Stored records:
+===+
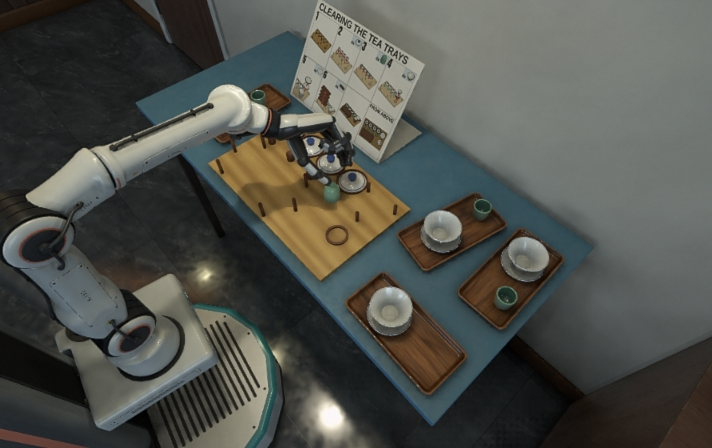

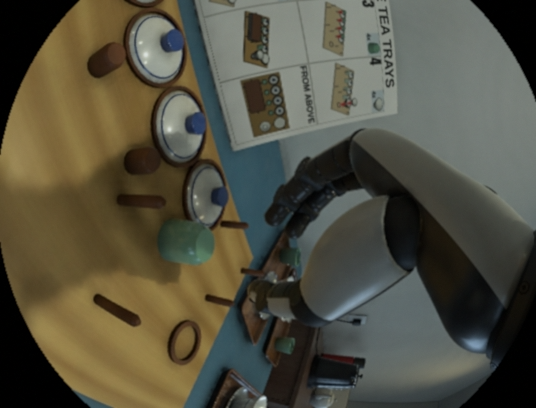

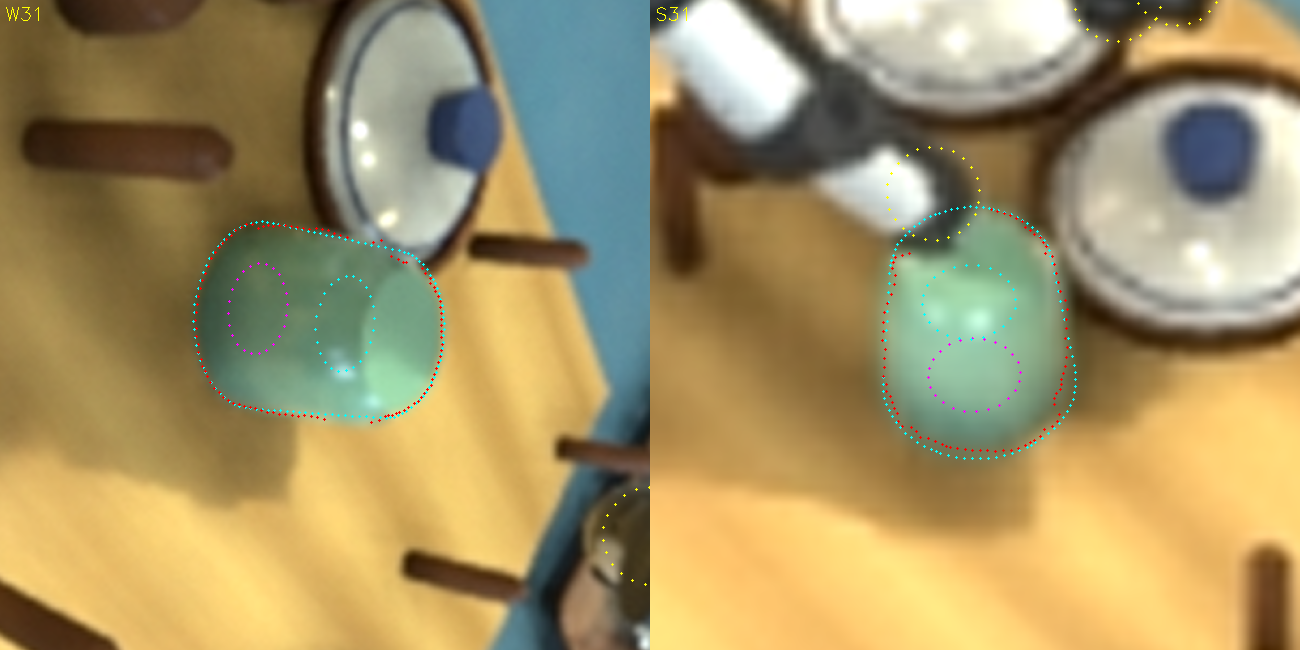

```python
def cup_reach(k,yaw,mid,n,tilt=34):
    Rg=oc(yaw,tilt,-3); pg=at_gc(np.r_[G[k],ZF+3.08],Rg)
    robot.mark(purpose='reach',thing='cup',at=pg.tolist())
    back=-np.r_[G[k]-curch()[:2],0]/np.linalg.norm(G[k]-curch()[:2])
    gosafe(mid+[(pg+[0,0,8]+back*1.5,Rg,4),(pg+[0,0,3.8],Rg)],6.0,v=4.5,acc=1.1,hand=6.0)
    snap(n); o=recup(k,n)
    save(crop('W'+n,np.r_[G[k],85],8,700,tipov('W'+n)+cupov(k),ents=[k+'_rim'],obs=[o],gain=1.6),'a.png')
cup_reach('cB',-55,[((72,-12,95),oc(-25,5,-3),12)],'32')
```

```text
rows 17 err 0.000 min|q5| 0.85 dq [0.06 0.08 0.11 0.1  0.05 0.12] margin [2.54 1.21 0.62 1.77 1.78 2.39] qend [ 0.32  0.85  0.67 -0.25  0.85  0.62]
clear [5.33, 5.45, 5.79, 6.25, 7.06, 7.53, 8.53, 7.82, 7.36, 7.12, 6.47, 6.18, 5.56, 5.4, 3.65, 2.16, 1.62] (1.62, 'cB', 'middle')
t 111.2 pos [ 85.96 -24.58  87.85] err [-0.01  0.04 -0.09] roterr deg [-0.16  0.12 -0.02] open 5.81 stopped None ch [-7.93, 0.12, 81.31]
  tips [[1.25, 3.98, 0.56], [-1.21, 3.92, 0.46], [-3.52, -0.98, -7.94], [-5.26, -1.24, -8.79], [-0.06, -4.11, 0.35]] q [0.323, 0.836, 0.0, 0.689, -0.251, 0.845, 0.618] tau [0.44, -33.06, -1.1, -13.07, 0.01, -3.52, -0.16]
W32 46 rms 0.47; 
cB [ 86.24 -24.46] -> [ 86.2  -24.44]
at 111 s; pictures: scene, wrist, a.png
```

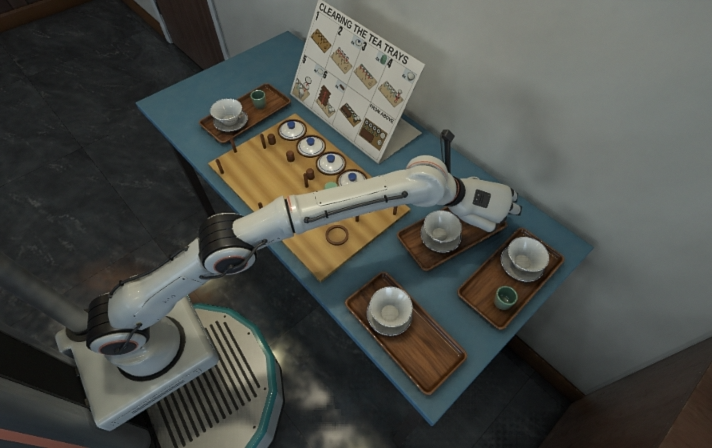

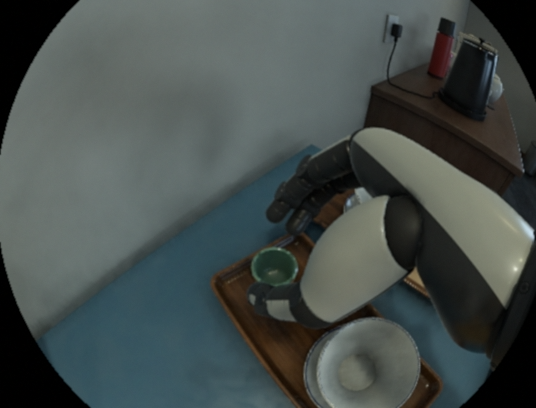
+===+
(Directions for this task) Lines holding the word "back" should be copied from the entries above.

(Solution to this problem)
    back=-np.r_[G[k]-curch()[:2],0]/np.linalg.norm(G[k]-curch()[:2])
    gosafe(mid+[(pg+[0,0,8]+back*1.5,Rg,4),(pg+[0,0,3.8],Rg)],6.0,v=4.5,acc=1.1,hand=6.0)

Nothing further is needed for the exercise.